Еще раз всмотревшись и вслушавшись, я вылез, плечом вперед, из толпы. Родина не хотела мою тысячу рублей. Я поехал домой, но кривое лицо морщинистой сверстницы не оставляло меня. Страна ли сделала ее такой? Унылая Россия? Сомневаюсь. У меня и у нее одна и та же страна — кому унылая, а мне наоборот. Может, климат? Вряд ли. Наши равнины не рвут на части землетрясения, и торнадо не сносят крыши с наших жилищ. В Норвегии тоже холодно. Или виновата перестройка? Ничего подобного. Она двадцать лет как кончилась, канули в историю девяностые. Я написал три романа о девяностых — на третьем романе публика сделала «фи». Надоели девяностые! Тогда кто и зачем сделал мою современницу уродливой и глупой? Покрасилась бы хоть в брюнетку, что ли. Нацепила бы массивные клипсы. Сидела бы по ресторанам, разводила усталых и скучных мужчин на мохито. Авось, нашла бы себя.

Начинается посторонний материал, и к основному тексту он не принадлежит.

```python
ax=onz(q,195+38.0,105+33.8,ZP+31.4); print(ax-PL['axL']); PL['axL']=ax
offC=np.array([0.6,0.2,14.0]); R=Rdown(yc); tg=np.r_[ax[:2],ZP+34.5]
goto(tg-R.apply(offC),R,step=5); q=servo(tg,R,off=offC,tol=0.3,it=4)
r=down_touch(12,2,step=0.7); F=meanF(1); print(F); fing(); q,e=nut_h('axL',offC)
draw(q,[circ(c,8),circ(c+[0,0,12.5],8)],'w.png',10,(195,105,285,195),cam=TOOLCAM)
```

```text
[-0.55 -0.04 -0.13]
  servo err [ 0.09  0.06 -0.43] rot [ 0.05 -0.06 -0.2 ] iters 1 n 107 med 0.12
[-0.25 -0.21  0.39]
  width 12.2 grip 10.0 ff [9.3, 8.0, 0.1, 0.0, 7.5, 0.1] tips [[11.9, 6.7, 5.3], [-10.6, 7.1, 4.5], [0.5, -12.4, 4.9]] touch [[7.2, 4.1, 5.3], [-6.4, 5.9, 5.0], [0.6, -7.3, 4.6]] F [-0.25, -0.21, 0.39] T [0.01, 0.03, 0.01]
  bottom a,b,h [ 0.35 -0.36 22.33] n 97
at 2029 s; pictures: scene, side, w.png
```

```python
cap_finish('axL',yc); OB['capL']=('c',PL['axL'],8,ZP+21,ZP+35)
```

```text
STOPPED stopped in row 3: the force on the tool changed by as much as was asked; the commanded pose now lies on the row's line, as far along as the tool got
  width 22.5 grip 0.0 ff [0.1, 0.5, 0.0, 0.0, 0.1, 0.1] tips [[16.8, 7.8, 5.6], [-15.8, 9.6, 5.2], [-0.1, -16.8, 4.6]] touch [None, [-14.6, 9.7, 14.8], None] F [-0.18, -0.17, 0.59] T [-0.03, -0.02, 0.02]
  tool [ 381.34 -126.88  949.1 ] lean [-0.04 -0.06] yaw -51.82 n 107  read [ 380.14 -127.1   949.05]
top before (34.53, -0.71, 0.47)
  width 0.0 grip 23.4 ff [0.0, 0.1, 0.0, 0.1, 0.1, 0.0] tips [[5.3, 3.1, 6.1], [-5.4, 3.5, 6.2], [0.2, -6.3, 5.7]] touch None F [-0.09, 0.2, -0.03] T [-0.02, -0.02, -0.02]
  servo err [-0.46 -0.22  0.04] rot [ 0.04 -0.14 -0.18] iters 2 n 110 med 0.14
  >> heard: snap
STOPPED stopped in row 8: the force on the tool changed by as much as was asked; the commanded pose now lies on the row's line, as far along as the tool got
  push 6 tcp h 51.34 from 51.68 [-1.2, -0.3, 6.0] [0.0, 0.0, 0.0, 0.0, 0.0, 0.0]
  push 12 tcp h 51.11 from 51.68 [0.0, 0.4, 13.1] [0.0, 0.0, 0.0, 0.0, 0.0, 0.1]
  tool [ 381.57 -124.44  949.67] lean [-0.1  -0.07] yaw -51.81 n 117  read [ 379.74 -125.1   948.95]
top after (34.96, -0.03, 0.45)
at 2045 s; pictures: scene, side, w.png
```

На следующий день мы с Иваном сидели в том же кафе. Наши рабочие места находятся у соседних станций метро. Мы встречаемся почти каждый вечер. После работы. Перед тем, как отправиться в семьи. Иногда нет нужды возвращаться домой слишком рано. Очень важно поддерживать в женах ощущение того, что мужья-добытчики работают много и тяжело.
— Помнишь вчерашнюю девчонку? — спросил брат. — Я вчера ее опять встретил. На автозаправке. У нее хорошая новая машина.
— В кредит взяла, — предположил я. — Теперь денег нет, вот и стреляет сигареты у незнакомых мужиков. И от халявного мохито не отказывается. Но, скорее всего, ты обознался. Я тоже вчера видел рекордное количество толстых брюнеток. Думаю, дело в том, что у нас с тобой вчера был такой день. День толстых брюнеток. У меня бывают дни ленивых продавщиц. Или дни тех, кто наступает в метро на ногу. Или дни попрошаек, когда с утра до вечера кто-то клянчит мелочь. Или дни неисправных банкоматов. Большой город, пятнадцать миллионов, при такой концентрации разумной биомассы возможны любые странности.
Иван кивнул. Я решил, что сейчас он опять скажет, что всем доволен. Ему хорошо удавался самогипноз. Но он наклонился ко мне и прошептал:
— Слушай, что-то не так.
— В каком смысле?
Брат наморщил большой покатый лоб с единственной тонкой морщиной и сформулировал:
— Ничего не происходит.
Я его сразу понял. Он был прав. Но мне почему-то захотелось засмеяться и возразить.